What’s the Risk? Smoking, Acid Reflux, Diabetes and More

Dental professionals will often also interview a patient for other health concerns as they may have an effect on the patient’s saliva flow, acid exposure, or diet/food frequency.1

Some of these health concerns are the following:

1. Frequent Tobacco Use

Frequent tobacco use, particularly smoking, can cause dry mouth and reduced salivary flow.


2. Acid Reflux

Patients with acid reflux can have stomach acids reflux into the throat or mouth regularly bathing the teeth with very low pH (pH 1.5–3.5) stomach acids. Patients with this condition may notice a sour taste in their mouth and/or a burning sensation in their upper abdomen/chest.

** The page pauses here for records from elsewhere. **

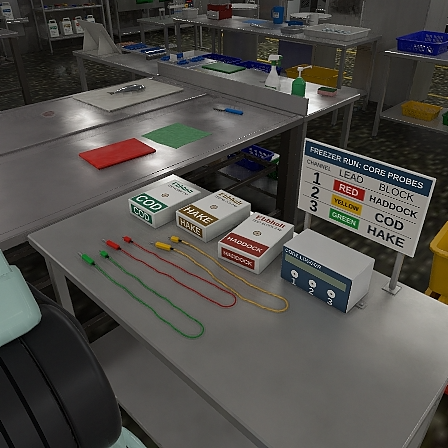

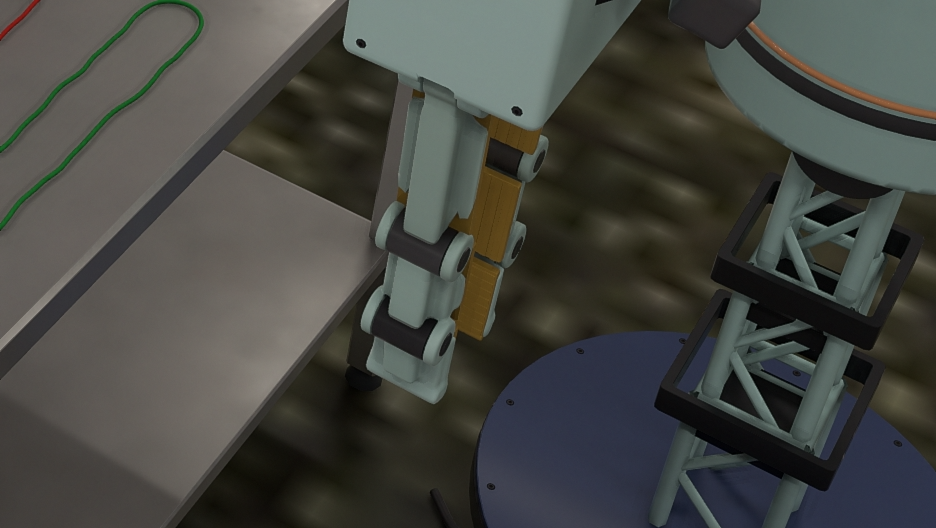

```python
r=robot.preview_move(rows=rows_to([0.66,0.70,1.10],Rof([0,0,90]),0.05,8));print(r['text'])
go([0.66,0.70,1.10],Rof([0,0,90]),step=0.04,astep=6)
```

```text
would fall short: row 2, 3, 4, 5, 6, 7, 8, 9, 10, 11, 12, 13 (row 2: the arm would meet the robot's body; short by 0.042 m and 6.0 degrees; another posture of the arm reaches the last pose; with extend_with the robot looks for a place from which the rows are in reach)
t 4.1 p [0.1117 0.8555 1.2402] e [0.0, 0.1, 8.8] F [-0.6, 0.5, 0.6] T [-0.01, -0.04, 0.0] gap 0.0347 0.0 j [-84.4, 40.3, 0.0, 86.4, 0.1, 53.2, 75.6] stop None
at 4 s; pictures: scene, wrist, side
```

Patients with acid reflux are also often taking over-the-counter or prescription acid reflux medications that cause dry mouth.


3. Diabetes

Individuals who are diabetic often have diet restrictions and eat many small meals and snacks sprinkled throughout the day in order to keep the amount of carbohydrates down at each meal. As a result, their blood sugar stays more balanced, which prevents high and low blood sugars. Conversely, the frequent eating/snacking in order to control blood sugar does not allow for their saliva to maintain a healthy pH level. For diabetics, diet is often an unmodifiable risk factor, and professional oral care therapies are frequently the best option for preventing or reversing a caries infection.

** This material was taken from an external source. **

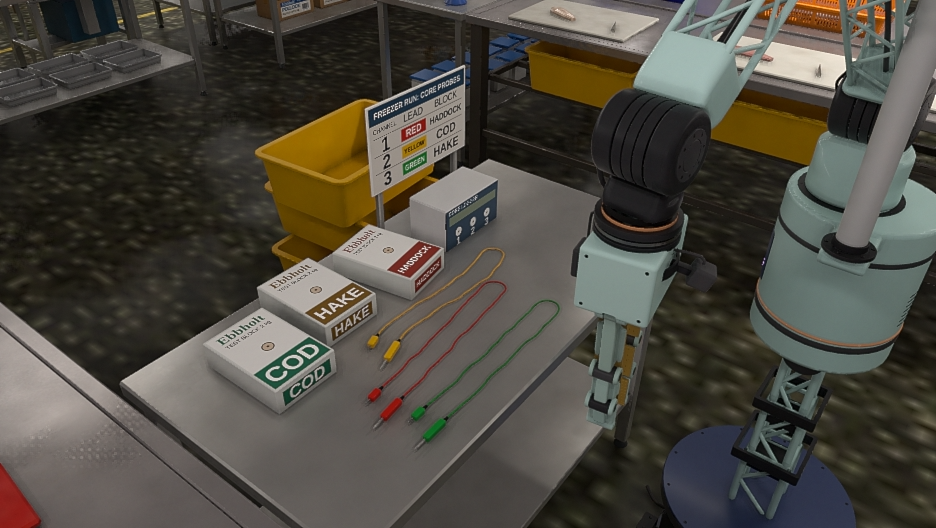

Dry mouth is also one of the most common oral health problems for diabetics; in many cases, it is due to medications prescribed for treating diabetes. The combined effect of frequent snacking and low saliva flow places individuals with diabetes at an increased level of risk for the caries infection.


4. Bulimia

Individuals with bulimia can have many issues placing them at greater risk for caries infection and tooth loss. Usually, dental professionals will notice acid erosion on the lingual surfaces of the maxillary incisors (back side of the upper front teeth) and on the mandibular incisors (lower front teeth) caused by the regular exposure to stomach acid. Beyond acid erosion, the regular acid challenge in the mouth can increase the likelihood of acidic bacteria overtaking the biofilm.

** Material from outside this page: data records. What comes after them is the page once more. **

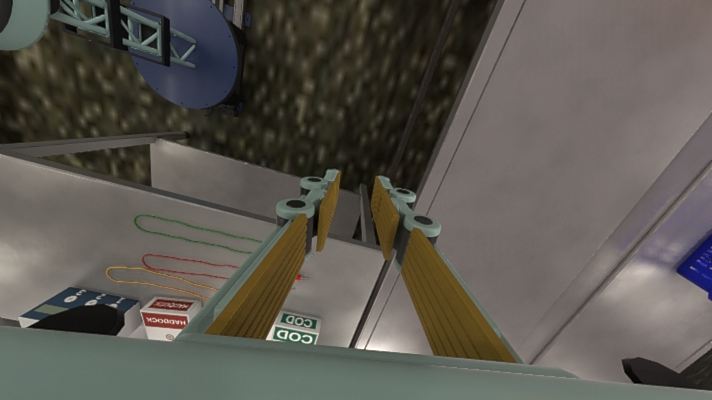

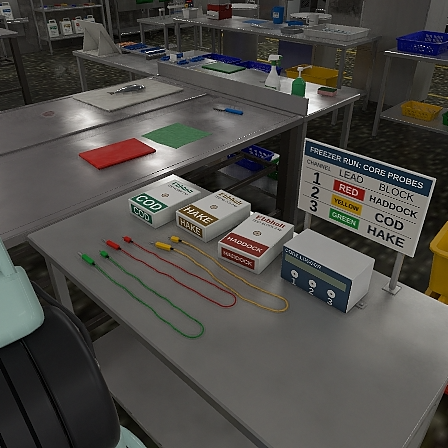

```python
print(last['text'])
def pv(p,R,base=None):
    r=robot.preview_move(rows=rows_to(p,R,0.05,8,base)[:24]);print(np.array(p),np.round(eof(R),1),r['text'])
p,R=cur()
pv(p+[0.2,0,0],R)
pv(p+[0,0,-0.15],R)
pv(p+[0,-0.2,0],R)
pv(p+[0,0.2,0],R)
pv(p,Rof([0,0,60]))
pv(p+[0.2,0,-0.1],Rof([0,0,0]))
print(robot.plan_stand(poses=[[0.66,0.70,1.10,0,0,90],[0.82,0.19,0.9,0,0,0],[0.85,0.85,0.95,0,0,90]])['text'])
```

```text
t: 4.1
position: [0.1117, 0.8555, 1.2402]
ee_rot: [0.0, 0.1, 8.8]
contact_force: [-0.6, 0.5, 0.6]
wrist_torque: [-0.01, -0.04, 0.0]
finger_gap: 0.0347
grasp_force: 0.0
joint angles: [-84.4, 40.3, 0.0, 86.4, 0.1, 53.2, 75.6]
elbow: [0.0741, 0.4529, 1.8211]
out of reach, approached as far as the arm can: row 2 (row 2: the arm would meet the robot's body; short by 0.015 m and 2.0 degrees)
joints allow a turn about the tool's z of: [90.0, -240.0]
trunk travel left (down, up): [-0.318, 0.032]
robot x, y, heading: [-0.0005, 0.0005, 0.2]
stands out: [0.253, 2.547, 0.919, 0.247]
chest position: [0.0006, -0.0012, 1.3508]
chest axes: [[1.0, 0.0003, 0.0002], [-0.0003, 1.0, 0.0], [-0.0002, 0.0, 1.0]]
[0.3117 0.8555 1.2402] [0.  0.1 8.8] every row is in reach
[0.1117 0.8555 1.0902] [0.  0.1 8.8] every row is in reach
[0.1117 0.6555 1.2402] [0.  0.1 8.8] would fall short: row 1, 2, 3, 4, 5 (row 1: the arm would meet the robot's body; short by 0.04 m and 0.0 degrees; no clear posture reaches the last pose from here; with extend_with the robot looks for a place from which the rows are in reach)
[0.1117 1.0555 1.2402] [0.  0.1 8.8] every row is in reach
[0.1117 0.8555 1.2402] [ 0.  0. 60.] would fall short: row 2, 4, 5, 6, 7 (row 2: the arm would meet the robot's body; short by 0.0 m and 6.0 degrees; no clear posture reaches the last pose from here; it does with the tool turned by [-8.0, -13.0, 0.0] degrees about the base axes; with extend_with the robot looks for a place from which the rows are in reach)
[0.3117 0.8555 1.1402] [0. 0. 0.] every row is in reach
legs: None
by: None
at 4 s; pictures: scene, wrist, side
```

5. Head and Neck Radiation Therapy

Radiotherapy for head and neck cancer results in severe and chronic salivary gland dysfunction in most individuals. This results in significant side effects, including dry mouth, difficulty swallowing, and malnutrition, which are linked to significant reductions in patients’ quality of life and increased caries risk. Many patients going through head and neck radiation therapy have such a reduced volume of saliva flow that they literally can watch their teeth dissolve due to the accelerated caries rate. They pose a real challenge to the dentist as they are also at risk for post extraction osteoradionecrosis, where the bone does not heal following tooth extraction. In years past, many of these patients would have all of their teeth extracted prior to the radiation treatments. Today, with the advances in radiation treatment, and the ability to manage dental caries, most of these patients keep their teeth but are at significantly increased risk for decay, and the dental profession needs to monitor and manage their care closely.


6. Sjögren’s Syndrome

Sjögren’s syndrome is a chronic disorder of the immune system in which the patient’s white blood cells attack the saliva and tear glands. This leads to dry mouth and eyes because the body’s tear and saliva production is reduced. Many patients often don’t know they have Sjögren’s syndrome. Reaching a diagnosis can be difficult and generally takes an average of 6.5 years from the onset of symptoms to make the correct diagnosis. Part of the difficulty with diagnosing Sjögren’s is that many of the symptoms, like dry mouth, mimic symptoms of other issues such as dry mouth caused by medications. Saliva substitutes are essential for patients with Sjögren’s syndrome.


7. Other Drug Use

While other drug use is often not something patients choose to discuss with their dental professionals, it is a risk factor for the disease and illicit drugs have severe oral health consequences. Other drug use includes drugs such as methamphetamine, marijuana, opiates/heroin, cocaine, ecstasy, and derivatives of such drugs like crack cocaine. The primary reason these drugs increase the risk for caries infection is the side effect of dramatic reduction in saliva flow. Many other drug users also commonly have a high caries-producing diet and frequent intake of carbonated beverages. There is quite an extensive list of risk factors for caries, which ultimately leads to cavities. But as mentioned earlier, there are ultimately four primary risk areas that are typically the root causes of dental disease: bacterial biofilm imbalance/infection, poor saliva/inadequate saliva flow (which has many causes), frequent snacking/acidic drinks/poor diet, or simply the wrong home care product routine per the individual’s risk factors. By identifying the specific issues facing each individual patient, dental professionals and patients can choose to make specific risk factor changes targeted uniquely to the patient’s needs. These include behavioral changes and/or prescription/professional products designed specifically as protective factors to put the patient back on the road toward oral health.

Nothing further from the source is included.